Data analysis in this study assumes that all PCT levels checked, including repeat PCTs for ward-based patients, were used as a guide for antibiotic prescribing. Although this was likely the case for the majority of patients, repeat PCT levels were sometimes checked days after completing an antibiotic course as a measure of improving infection. The small proportion of cases in which PCT was used as a prognostic marker might have skewed the final outcome of data analysis.
In addition to the use of PCT, it is likely that several other factors influenced antibiotic prescribing. These include radiological, biochemical and bedside features of bacterial infection as well as patient risk factors (such as being immunocompromised) and severity of illness at presentation. This study aimed to promote PCT as part of a pragmatic strategy to limit antibiotic use when clinical presentation and standard respiratory panel were not able to rule out bacterial co-infection. The prospective guideline in Fig 1 was intended to improve standardisation; however, given the multitude of factors involved in treatment choice, there is a need for further research into standardising this approach.

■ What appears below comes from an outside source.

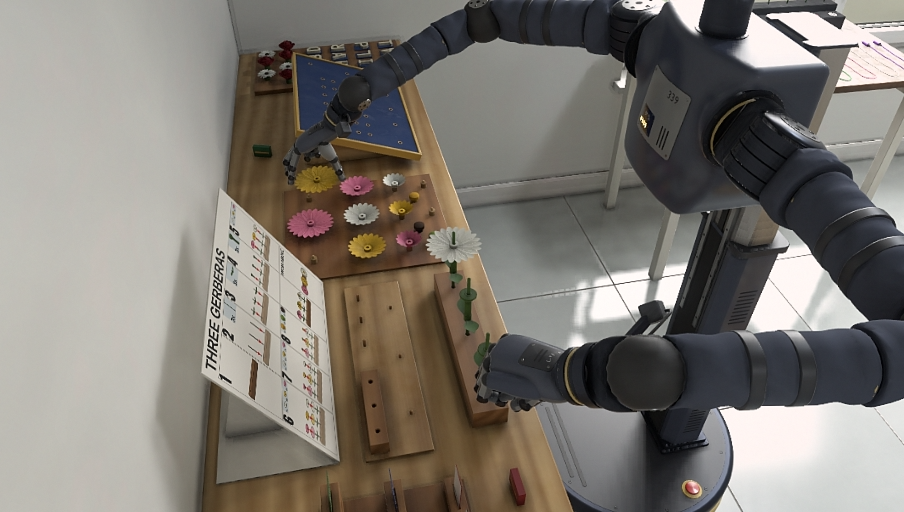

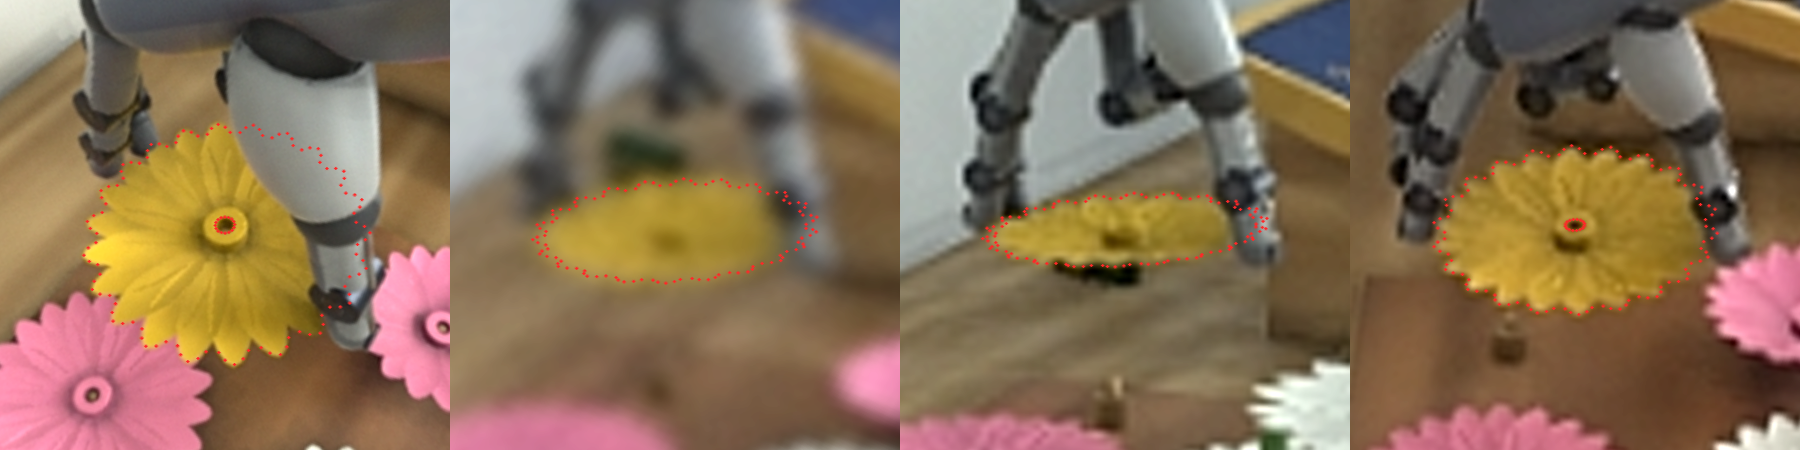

Finally, the familiarity of the assessing clinician with PCT testing as well as treatment of COVID-19 and the presence of hospital guidelines would have all impacted antibiotic prescribing. These confounding factors emphasise the need for larger scale studies and/or meta-analyses in order to make definitive conclusions on the effects of PCT on antibiotic use in COVID-19 patients.
Conclusion
PCT testing in patients with suspected or confirmed COVID-19 at Chesterfield Royal Hospital has helped clinicians rationalise antibiotic prescribing and ultimately led to a reduction in unnecessary antibiotic use. PCT, when used in combination with thorough clinical assessment, is a safe, simple and sustainable way of reducing antibiotic use in COVID-19. With the likelihood of a second peak of cases in the future, continued use of PCT testing will be a valuable guide for antibiotic therapy. Further studies are needed to investigate the benefit of PCT on a broader scale and aid development of a standardised guideline.
Supplementary material
Additional supplementary material may be found in the online version of this article at www.rcpjournals.org/clinmedicine:
S1 – Results stratified by COVID-19 PCR swab result.
Acknowledgements
We would like to thank Michael Collins and Alice May for their help with laboratory implementation of procalcitonin.
Conflicts of interest
Nicholas D Weatherley has received funding from Boehringer Ingelheim and the European Medicines Agency for unrelated activities.